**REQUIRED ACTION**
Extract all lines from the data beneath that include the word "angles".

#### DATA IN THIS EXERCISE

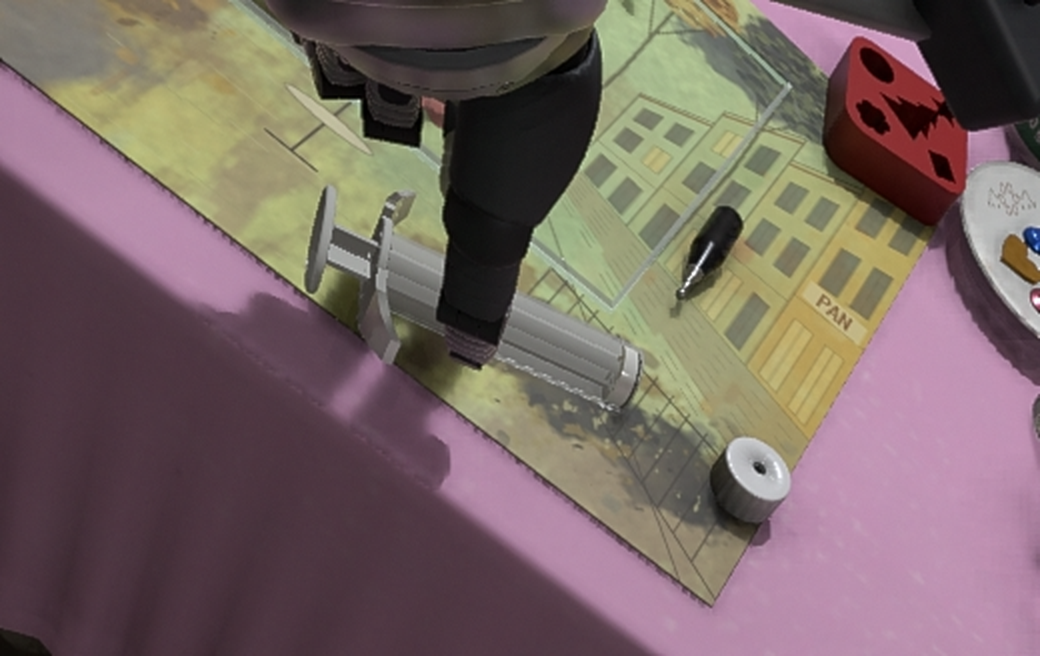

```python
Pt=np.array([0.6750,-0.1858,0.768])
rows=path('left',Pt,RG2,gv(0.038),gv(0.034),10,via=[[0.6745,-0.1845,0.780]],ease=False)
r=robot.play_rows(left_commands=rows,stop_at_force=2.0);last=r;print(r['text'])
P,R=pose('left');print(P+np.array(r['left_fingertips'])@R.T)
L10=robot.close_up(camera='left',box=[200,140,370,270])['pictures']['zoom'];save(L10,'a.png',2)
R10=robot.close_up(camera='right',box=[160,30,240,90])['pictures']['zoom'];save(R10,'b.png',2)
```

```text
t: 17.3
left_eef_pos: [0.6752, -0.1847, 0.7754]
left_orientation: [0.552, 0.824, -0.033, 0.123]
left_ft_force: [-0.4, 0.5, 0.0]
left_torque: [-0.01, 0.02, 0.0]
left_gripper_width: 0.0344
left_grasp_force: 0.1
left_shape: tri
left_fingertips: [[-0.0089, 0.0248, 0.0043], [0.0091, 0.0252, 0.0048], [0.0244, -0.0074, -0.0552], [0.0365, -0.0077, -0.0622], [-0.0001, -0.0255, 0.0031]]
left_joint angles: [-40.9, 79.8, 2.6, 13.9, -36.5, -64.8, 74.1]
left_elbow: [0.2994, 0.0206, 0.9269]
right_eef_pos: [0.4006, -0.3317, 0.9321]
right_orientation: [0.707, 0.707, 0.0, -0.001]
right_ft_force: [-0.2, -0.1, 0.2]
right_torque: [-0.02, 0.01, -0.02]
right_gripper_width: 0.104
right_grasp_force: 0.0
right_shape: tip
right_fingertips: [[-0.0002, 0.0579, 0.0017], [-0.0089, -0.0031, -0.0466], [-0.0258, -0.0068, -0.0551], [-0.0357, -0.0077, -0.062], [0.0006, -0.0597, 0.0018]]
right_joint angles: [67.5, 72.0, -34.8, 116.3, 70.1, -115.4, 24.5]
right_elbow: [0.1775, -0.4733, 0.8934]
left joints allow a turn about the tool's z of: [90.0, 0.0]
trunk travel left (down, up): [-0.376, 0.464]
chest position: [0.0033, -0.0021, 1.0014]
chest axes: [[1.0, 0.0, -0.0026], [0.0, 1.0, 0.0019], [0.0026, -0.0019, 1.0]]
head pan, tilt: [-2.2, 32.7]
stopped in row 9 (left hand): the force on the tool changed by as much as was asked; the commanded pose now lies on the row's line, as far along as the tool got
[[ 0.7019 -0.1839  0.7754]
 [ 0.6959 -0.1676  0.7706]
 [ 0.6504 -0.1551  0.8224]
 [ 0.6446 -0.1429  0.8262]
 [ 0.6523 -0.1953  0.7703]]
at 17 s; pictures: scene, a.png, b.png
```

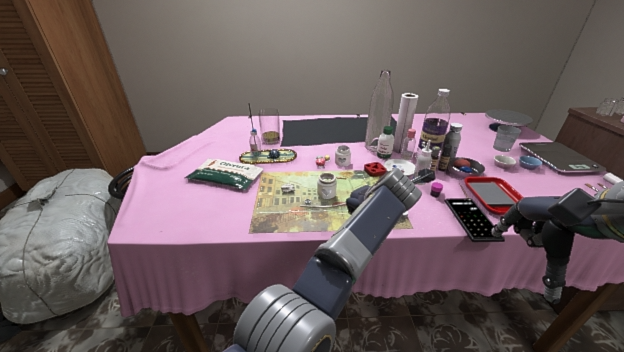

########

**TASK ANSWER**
left_joint angles: [-40.9, 79.8, 2.6, 13.9, -36.5, -64.8, 74.1]
right_joint angles: [67.5, 72.0, -34.8, 116.3, 70.1, -115.4, 24.5]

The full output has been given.